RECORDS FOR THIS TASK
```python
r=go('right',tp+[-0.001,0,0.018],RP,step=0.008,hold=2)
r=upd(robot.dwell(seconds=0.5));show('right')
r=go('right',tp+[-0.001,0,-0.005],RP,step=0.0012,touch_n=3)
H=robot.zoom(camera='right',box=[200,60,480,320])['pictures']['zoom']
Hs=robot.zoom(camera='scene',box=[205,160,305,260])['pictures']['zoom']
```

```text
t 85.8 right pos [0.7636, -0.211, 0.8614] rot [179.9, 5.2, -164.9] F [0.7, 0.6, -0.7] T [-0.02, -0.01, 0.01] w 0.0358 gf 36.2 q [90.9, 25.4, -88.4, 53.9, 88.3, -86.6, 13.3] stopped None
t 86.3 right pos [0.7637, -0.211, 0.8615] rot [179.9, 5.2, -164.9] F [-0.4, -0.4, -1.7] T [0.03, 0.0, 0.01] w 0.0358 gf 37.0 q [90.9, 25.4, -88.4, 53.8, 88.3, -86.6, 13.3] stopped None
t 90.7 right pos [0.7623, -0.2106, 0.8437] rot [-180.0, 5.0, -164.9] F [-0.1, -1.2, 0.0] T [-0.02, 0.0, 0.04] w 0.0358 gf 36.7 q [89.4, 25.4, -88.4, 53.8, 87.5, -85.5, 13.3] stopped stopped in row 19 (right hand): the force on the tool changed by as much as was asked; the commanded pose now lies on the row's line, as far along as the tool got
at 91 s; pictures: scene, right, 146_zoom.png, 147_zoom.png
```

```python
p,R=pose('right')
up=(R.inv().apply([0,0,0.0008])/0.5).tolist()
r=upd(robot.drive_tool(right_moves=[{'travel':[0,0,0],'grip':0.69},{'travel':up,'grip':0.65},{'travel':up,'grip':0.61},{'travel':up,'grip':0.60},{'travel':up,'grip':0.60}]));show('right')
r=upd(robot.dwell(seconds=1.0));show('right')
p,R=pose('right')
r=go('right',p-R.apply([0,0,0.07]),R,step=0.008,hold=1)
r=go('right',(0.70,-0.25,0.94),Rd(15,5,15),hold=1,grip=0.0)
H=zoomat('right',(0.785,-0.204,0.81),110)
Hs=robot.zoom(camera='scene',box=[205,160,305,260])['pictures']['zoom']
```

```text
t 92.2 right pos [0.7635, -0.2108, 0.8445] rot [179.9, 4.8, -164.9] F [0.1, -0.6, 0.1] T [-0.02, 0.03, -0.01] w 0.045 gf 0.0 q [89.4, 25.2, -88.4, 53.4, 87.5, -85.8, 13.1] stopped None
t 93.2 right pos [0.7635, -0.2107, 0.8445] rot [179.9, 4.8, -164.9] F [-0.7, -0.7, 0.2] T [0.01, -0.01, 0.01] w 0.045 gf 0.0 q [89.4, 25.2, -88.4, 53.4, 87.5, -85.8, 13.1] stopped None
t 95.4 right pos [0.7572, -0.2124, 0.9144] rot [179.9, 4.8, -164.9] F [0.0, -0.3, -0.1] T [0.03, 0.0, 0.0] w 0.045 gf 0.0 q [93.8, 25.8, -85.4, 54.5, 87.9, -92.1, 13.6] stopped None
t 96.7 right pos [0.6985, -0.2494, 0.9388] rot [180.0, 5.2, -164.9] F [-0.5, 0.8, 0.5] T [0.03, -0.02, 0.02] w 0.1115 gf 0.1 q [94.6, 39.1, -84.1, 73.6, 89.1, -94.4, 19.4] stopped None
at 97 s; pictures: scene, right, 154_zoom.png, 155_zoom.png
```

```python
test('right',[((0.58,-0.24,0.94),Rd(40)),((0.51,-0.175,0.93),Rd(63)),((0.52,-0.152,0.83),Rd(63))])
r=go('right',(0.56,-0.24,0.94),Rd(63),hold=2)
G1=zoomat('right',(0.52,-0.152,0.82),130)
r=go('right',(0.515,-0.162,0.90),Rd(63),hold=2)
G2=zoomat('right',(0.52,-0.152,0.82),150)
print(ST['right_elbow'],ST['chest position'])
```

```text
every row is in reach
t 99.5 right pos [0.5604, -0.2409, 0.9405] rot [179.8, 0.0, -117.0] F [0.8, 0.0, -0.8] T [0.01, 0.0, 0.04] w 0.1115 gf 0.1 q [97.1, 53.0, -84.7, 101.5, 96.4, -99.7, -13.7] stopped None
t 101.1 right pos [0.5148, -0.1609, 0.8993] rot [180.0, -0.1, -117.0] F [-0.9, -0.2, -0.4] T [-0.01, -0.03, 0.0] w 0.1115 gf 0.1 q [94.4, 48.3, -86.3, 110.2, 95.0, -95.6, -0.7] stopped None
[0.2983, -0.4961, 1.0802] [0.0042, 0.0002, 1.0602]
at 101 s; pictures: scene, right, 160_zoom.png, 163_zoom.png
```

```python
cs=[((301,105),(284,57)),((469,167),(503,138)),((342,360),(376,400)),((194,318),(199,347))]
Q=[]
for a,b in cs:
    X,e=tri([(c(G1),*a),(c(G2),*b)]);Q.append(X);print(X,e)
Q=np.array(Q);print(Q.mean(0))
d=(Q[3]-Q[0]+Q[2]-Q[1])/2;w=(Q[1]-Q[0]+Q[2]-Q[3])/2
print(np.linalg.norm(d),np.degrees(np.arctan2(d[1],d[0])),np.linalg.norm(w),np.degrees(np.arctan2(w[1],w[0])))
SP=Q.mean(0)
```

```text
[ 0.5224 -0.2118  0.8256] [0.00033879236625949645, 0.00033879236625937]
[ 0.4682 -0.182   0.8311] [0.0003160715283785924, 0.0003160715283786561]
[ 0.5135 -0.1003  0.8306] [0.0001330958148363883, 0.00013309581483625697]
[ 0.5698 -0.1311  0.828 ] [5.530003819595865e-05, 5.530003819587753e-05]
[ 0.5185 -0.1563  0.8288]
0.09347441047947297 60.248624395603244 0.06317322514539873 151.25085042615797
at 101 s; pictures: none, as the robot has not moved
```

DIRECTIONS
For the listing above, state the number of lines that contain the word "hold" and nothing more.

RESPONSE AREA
5